Put safety first in the rush to get hosted

Security is taking a back seat in web applications. Google may be happy to take the risk; you should not
Written by Leader , Contributor

It's always exciting to see an idea make it through the life cycle from blue-sky concept to actual product you can play with. Google has just helped web applications through this metamorphosis, with the launch last week of its Google Apps Premier Edition product.

Google Apps already looked attractive to small companies keen to have their email, IM or calendar programs hosted on the web. By adding support for word processing and spreadsheets — plus 10GB of storage per user — this Premier upgrade begins to look like a worthy alternative to Office.

But companies that are considering abandoning Microsoft in favour of the web need to consider the problem child of IT — security.

We're not suggesting that non-hosted applications are particularly safe, especially not on the day that the first Office 2007 bug is reported. Word and Excel have also suffered serious vulnerabilities in recent months, giving conscientious IT managers plenty to do.

But at least with Microsoft Office, you can push out the latest fixes across the organisation each Patch Tuesday, lock down user permissions and nail down the network perimeter to try and prevent anything nasty getting in or important getting out. When you hand over corporate data to a hosted provider you also hand over the ability to keep it safe. You no longer have the ability to protect it yourself. Google doesn't ofter any security beyond the user name and password, so setting up defence in depth — encryption, rights-mediated access controls, centrally enforced policies and auditing — is practically impossible.
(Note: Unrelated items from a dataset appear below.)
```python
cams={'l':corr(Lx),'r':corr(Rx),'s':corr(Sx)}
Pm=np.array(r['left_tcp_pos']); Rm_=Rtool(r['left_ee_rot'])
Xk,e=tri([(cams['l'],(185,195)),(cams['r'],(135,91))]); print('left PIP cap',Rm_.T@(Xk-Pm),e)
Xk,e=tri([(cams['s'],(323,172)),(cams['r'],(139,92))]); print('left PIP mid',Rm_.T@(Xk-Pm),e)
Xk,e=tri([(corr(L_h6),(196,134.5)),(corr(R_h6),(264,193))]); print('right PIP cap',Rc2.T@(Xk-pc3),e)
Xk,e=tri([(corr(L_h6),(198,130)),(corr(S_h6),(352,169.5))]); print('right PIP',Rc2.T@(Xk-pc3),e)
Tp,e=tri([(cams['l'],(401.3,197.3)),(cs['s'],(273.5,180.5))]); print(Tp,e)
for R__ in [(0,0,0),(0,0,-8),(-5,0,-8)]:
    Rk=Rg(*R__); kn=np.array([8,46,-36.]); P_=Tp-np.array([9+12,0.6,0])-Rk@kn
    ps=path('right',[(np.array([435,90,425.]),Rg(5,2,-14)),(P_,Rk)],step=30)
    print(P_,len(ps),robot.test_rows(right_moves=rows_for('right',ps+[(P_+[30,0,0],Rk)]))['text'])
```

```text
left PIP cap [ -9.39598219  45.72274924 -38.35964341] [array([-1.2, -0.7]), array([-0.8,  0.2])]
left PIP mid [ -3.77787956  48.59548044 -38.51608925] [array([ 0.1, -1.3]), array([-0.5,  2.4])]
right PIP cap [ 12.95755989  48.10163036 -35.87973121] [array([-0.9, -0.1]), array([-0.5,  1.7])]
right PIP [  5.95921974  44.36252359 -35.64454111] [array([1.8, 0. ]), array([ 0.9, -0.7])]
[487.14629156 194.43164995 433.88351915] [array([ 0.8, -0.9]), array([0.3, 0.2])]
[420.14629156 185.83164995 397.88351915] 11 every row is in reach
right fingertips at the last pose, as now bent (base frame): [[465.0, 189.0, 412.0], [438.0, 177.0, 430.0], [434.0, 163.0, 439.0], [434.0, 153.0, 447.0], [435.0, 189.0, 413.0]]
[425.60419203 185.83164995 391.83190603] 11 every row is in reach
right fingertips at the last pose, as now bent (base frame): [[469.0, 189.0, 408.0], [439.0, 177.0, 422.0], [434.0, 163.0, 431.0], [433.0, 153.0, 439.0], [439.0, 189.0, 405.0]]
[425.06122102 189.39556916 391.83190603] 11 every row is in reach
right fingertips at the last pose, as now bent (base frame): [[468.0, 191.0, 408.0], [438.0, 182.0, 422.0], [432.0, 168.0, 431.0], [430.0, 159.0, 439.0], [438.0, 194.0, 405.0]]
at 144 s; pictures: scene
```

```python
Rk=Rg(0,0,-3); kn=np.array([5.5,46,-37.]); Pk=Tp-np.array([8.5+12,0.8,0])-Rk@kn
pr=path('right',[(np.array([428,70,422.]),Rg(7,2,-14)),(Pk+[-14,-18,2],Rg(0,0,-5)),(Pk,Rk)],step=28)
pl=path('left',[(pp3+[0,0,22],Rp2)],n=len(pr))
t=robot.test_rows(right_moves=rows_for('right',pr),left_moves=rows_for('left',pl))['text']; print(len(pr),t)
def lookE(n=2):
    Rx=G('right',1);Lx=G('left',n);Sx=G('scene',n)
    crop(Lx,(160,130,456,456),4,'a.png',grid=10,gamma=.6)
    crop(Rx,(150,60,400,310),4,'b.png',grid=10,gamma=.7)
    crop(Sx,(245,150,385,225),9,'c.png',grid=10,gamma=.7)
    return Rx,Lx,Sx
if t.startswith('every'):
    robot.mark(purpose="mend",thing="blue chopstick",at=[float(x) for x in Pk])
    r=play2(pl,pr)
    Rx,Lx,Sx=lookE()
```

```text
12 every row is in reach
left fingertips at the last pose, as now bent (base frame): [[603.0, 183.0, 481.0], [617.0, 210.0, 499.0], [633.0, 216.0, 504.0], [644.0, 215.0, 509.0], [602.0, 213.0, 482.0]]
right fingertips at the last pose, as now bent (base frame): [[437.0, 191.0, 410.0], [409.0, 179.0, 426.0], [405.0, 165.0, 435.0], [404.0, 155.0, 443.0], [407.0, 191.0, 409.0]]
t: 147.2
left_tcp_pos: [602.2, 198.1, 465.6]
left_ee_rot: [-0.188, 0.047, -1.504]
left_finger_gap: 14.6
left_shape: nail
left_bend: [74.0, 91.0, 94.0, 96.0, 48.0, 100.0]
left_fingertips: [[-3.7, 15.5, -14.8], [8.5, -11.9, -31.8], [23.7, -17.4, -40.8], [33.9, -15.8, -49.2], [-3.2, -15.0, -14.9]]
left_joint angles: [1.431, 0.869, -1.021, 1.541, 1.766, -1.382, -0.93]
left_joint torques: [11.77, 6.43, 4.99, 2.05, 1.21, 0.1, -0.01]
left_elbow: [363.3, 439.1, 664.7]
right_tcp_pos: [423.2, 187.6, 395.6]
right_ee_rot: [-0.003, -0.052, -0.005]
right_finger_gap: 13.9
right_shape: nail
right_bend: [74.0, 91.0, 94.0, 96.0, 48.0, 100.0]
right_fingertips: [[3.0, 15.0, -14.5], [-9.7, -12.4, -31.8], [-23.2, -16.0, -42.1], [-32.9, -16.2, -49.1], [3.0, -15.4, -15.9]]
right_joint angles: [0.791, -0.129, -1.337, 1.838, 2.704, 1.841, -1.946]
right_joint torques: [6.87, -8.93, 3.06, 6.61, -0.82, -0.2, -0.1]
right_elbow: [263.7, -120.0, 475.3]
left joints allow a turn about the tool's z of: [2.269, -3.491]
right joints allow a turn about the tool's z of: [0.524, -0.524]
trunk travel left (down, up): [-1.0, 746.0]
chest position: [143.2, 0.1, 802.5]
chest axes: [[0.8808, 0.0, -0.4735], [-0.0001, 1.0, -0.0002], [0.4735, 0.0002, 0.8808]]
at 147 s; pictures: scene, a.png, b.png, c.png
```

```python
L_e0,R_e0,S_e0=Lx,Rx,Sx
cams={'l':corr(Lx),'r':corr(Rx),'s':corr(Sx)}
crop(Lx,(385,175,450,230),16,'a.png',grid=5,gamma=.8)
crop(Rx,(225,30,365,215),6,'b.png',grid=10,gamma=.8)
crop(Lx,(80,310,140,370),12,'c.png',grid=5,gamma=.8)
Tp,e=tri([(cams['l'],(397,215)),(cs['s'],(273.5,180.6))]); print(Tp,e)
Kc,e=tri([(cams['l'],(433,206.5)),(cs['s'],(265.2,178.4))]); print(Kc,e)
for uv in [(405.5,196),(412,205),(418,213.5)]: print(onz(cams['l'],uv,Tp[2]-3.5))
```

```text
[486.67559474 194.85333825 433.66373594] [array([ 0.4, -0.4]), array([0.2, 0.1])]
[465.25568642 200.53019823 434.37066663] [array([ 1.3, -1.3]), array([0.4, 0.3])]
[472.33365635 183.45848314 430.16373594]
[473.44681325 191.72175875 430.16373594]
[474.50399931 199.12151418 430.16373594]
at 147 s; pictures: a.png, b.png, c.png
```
The danger is multiplied if, as in Google's case, several important applications are being linked together. If a malicious hacker gets into one Premier App, it could be worryingly easy for them to run the table and grab data from all of them. Google writes a lot of really great code, but that doesn't mean it is immune to security mistakes. As we saw just last week, in fact, when it patched several flaws in its Desktop product that would allow an attacker to access files on a victim's machine.

In the fanfare around the launch of Google Apps Premier Edition last week, security barely got a mention. Microsoft is no better. In fact it still hasn't really announced what its Live hosted services will be.

We can't recommend any service as ready for the enterprise unless it comes with explicit enterprise-level security commitments. Google may be the greatest software company on earth, but it won't have earned that title until it can demonstrate as good or higher-level security for its applications as that found on a well-configured, non-hosted system.